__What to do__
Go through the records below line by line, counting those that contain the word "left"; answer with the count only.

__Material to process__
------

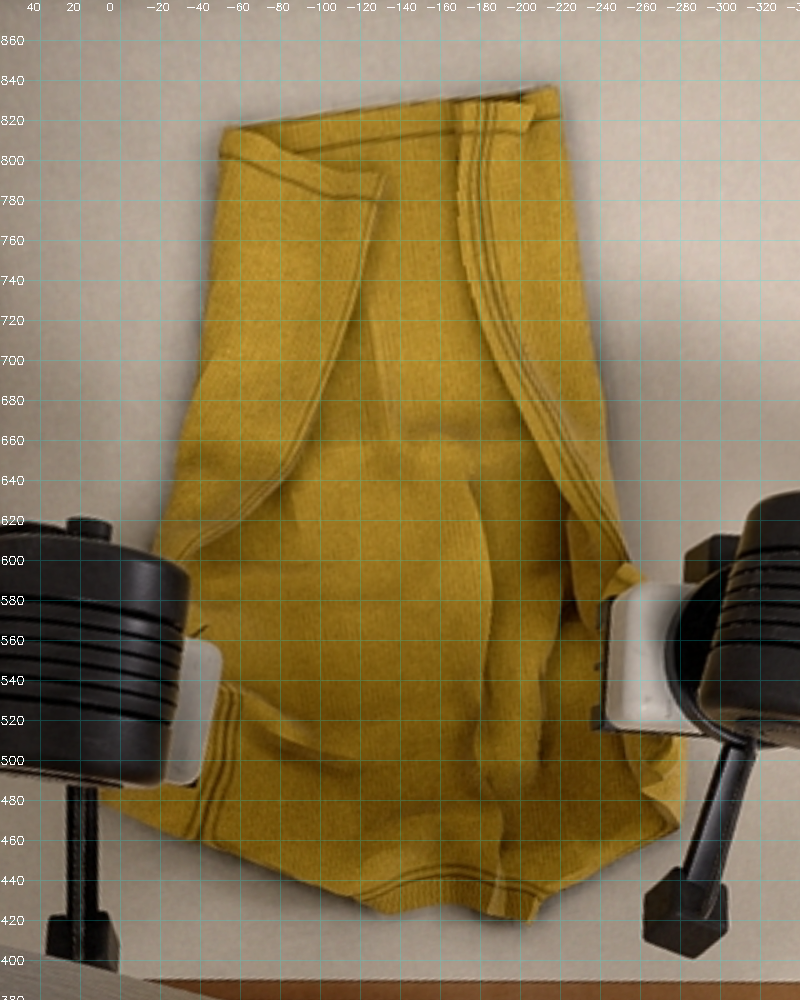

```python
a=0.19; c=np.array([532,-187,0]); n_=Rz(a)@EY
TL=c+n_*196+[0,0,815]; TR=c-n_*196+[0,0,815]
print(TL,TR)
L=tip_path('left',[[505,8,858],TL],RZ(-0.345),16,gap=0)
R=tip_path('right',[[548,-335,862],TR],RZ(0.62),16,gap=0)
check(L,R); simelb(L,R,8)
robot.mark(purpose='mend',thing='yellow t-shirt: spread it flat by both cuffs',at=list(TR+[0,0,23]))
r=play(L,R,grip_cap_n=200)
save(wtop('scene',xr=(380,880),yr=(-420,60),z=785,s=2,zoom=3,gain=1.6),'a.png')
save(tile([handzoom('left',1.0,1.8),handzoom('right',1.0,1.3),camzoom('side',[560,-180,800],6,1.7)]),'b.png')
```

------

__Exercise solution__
2